Marni Peters designed and perfected her stylish texting accessory, but she had plenty of help from family and friends along the way. (txtrng;))
Solopreneurs tread a lonely path, launching ventures in which they alone will celebrate moments of success and bear the full weight of failures. More often than not, they also bootstrap their way to each new company, shouldering the bulk, if not all, of the financial risks. Either way, for better or worse, they go it alone.
Or do they?
“People say it takes a village to raise a child, but it also takes a village to bring a product to market,” Marni Peters says. “Even if you’re the only one behind the business, you need everybody around you, and you owe everybody in the end.”
Peters is the sole mastermind behind Idea Incubator Inc., a new company that offers stylus accessories for touch-screen devices. But she isn’t the only one pouring time, energy and capital into the business; for that, she’s turned time and time again to her entire village, including her friends, her family — even her friends’ families.
The Maryland native and longtime massage therapist says she has always had an entrepreneurial mind, first developing a retractable snowboard pole a little over a decade ago with the help of a close friend, each of them looking for a way to keep moving when they reached flat patches of snow. A few years later, Peters found inspiration when the oldest of her two children started crying on a long flight. She started working on an ultra-portable children’s activity tray, a project she put on the back burner when another venture started showing promise in recent months.
That one began in the spring of 2009, after Peters moved to Gastonia, N.C., and heard an NPR segment about senior citizens failing to communicate with younger generations because they weren’t embracing the smartphone and texting revolutions. Then and there, she decided to experiment with accessories for that market, and as an amateur jewelry maker, she initially focused on aesthetic designs — until her mother gave her some advice.
“When I showed my designs to my mom, she said, ‘No, no, they can’t just be pretty, they have to be functional,’” she says. “She told me she needed something to help her hit the keys on her BlackBerry.”
So Peters went back to the drawing board, first working on rings that would help users punch actual buttons but later shifting her attention to touch-screen devices after purchasing a new phone. She solicited the help of a local jewelry studio to work out the proper design, which in the end, combined a silicon ring with a small tip made of conductive materials. The rings fit onto users’ index fingers or thumbs, helping them more accurately type and navigate on smartphones and tablets.
Once she settled on a manufacturer and approved the samples, it was time to find seed funding to begin mass production. Originally, Peters planned to use an online crowdfunding platform called Kickstarter, but she was turned away, she says, for not having a Web site or other means of demonstrating the legitimacy of her business. So where did she turn?
“My parents decided to invest, and that was a big deal, because my dad is very conservative, never in debt, never takes risks,” Peters says, adding that her parents remain the sole source of outside funding for the company. “When he came on board, I knew I had something.”
Still, the issue of perceived legitimacy lingered, so Peters set out to establish an identity for her product. Fortunately, she knew a technology specialist named Michael Robinson who could help her build an attractive and effective Web site.
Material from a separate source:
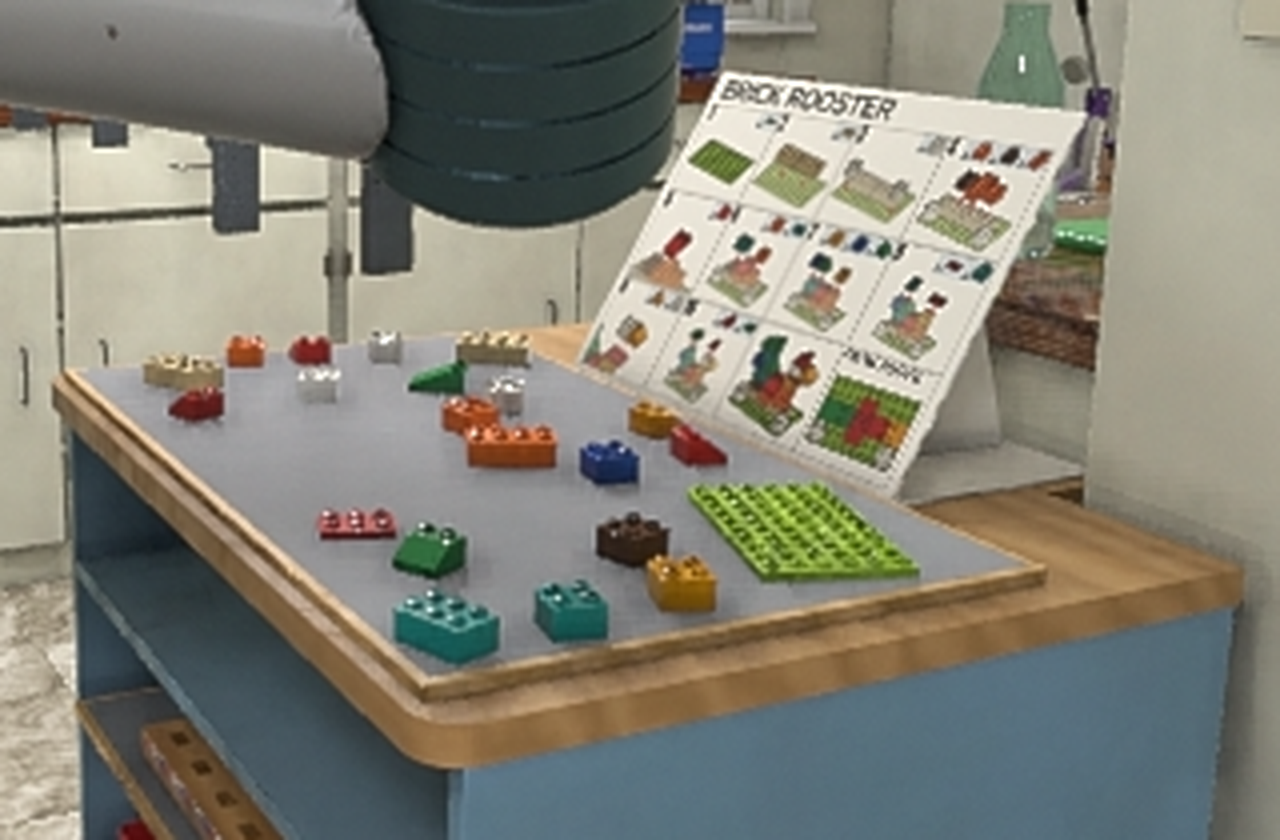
Even more fortunately, she was married to him.
“My husband built the Web site and helped me with the name,” says Peters, who eventually called the product txtrng;). “We decided to write it like you would text it by dropping the vowels, and we also wanted it to be a feel-good accessory, so that’s where you get the smiley face.”
The first batch arrived last month and Peters began selling the txtrng;) through her new Web site. She is still nailing down her target market, but thus far, teenagers and adults over the age of 50 have been especially fond of the rings. However, with the market for tablets and smartphones getting younger and younger every day, she has also given a few pairs to her friend’s 11-year-old son out in Los Angeles.
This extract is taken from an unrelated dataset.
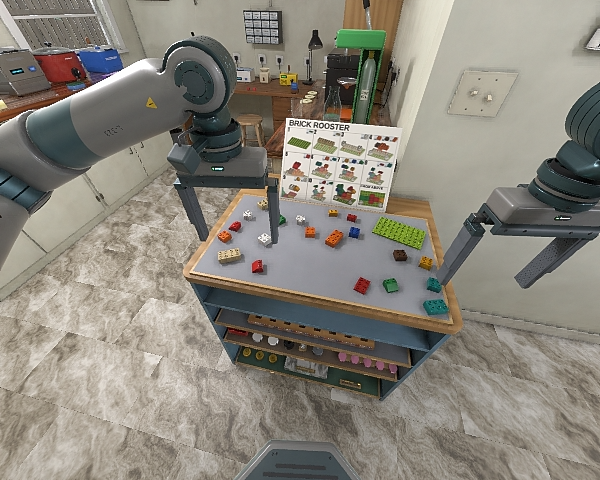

He will be taking them to school with him this spring, and if he sells more than a thousand, she jokes, he has been promised a sizeable reward.
Most recently, Peters also got some assistance from her brother, who manages a company that sets up and cleans up after large events. He introduced her to several of the major technology trade shows, and Tuesday, thanks in part to his advice, Peters began showcasing her products at the 2012 Consumer Electronics Show in Las Vegas. During the week, she plans to test some new colors and decide whether to continue selling solely online or partner with brick-and-mortar retailers.
Looking to the years ahead, Peters plans to partner with artists and graphic designers to create more stylish rings, hoping to one day build her brand into the “Tiffany’s of texting accessories.” Should that work out, she says she would even consider giving up her current massage business.
“I’ve told my mom, my goal is to have someone coming to my house to give me a massage some day,” Peters laughs.
However, she may need to save some of that excess capital for the day, perhaps a few decades from now, when her daughter comes looking for investors for her own great invention. After all, Peters all but assured her child would follow in her innovative footsteps right from the moment the little girl was born.
With a name like Tesla Edison Robinson, how could she not?